Poet to share how language inspires poetry
April 18, 2016 at 11:06 p.m.
Updated April 19, 2016 at 6 a.m.
Charles Bernstein has written poetry for more than 40 years, and every poem has been a unique process.
"It's similar to encountering a new person," he said. "It's a different experience with each poem. There were times I felt possessed by a poem and had to work through it."
Bernstein, a poet and Donald T. Regan professor at the University of Pennsylvania in Philadelphia, will read a selection of his poetry April 28 as part of the University of Houston-Victoria/American Book Review Reading Series. The event will take place at noon in the UHV University West Alcorn Auditorium, 3007 N. Ben Wilson St.
It is free and open to the public.
"Charles Bernstein is a poet who demonstrates the versatility of language through his work," said Jeffrey Di Leo, ABR editor and publisher, and dean of the UHV School of Arts and Sciences. "He uses the lens of language to create a fresh perspective on communication and perceptions of reality. I look forward to welcoming him to Victoria as part of the reading series."

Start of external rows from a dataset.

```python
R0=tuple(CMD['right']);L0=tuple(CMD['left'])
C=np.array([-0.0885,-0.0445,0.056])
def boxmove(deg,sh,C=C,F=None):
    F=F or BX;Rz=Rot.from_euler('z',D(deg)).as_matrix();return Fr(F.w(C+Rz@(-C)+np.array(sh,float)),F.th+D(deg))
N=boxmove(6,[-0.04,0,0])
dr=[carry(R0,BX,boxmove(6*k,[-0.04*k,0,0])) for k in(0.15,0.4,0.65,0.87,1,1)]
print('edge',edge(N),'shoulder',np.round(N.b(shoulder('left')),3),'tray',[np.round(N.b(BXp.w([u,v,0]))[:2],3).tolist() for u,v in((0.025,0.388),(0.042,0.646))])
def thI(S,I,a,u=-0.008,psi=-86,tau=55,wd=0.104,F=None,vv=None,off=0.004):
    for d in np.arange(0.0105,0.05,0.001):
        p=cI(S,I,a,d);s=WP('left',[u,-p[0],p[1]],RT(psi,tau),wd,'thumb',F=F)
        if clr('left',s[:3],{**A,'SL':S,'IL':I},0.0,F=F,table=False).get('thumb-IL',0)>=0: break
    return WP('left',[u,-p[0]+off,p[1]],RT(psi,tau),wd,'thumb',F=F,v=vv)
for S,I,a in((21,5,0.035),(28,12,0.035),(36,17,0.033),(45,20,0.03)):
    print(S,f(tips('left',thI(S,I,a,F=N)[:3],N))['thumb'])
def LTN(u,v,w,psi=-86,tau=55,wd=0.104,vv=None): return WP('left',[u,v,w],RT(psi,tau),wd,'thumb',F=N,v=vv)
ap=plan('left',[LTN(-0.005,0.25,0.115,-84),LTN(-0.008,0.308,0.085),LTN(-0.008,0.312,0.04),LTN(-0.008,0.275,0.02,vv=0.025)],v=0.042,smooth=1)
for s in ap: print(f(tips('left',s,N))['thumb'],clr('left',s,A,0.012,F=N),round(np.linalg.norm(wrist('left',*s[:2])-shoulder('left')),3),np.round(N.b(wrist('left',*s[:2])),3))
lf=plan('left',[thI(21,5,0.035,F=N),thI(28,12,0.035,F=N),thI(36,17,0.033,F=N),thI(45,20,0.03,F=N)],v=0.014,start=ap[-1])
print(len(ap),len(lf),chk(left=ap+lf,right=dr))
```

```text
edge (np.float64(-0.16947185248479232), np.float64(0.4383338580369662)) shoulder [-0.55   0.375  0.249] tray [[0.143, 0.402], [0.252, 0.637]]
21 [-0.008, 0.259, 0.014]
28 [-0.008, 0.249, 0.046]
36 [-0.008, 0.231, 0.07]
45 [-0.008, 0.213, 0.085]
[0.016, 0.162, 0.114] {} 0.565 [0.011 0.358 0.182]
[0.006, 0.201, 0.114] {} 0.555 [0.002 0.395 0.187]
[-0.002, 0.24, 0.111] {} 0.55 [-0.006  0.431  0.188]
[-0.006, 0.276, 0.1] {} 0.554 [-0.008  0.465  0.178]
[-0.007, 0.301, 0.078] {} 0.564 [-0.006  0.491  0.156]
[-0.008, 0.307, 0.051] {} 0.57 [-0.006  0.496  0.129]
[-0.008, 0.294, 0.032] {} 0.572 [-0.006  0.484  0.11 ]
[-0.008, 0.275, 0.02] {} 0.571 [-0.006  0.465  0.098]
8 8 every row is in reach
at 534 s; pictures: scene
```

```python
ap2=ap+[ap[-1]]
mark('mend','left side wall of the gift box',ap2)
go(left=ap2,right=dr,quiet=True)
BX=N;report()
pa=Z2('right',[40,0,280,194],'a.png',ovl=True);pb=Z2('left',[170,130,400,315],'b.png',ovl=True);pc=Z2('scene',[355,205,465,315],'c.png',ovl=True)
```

Bernstein's work previously was featured in the American Book Review. He has worked with Kyle Schlesinger, UHV associate professor of publishing, to publish poems through Cuneiform Press. In addition, Chax Press, founded by UHV designer in residence Charles Alexander, has published a book of his poetry, "Let's Just Say," and a chapbook of Bernstein's translations of other poets, "Umbra." Both chapbooks feature cover art by Cynthia Miller, UHV artist in residence.
Inspiration strikes Bernstein in many forms, the poet said. There have been times when his imagination was sparked by words on a street sign or an overheard bit of someone else's conversation.
He is working on a collaborative project with friend and fellow poet Ted Greenwald. They email each other, writing a few lines at a time. The process is new to Bernstein.
"It's a very open process, similar to jazz improvisation where musicians go back and forth building on each segment of music," he said. "It has a very forward-moving momentum because we don't really look back at what previously was written. At the same time, it's enabled our connection as friends."
In addition to writing poetry, Bernstein also has spent decades recording and archiving readings by modern poets. He is the co-founder and co-director of PennSound, a free online archive that includes readings by hundreds of poets, including Adonis, Alexander, Robert Frost, Ezra Pound and Gertrude Stein.
Bernstein first began recording poetry readings as part of a reading series he and Greenwald founded in 1978 in New York. When the Internet became part of daily life, he decided to create the archive as a no-cost, ad-free source for educators and poetry fans.
"Performance is a fundamental part of the art of poetry," Bernstein said. "In some ways, these recordings are as significant as the printed texts. Now we have tens of thousands of files available to download."
During his reading, Bernstein will read a section from his new book, "Pitch of Poetry," published in March. The book examines subjects, including the Holocaust, the Occupy Wall Street movement and abstract art.
Bernstein is the final author in the spring reading series.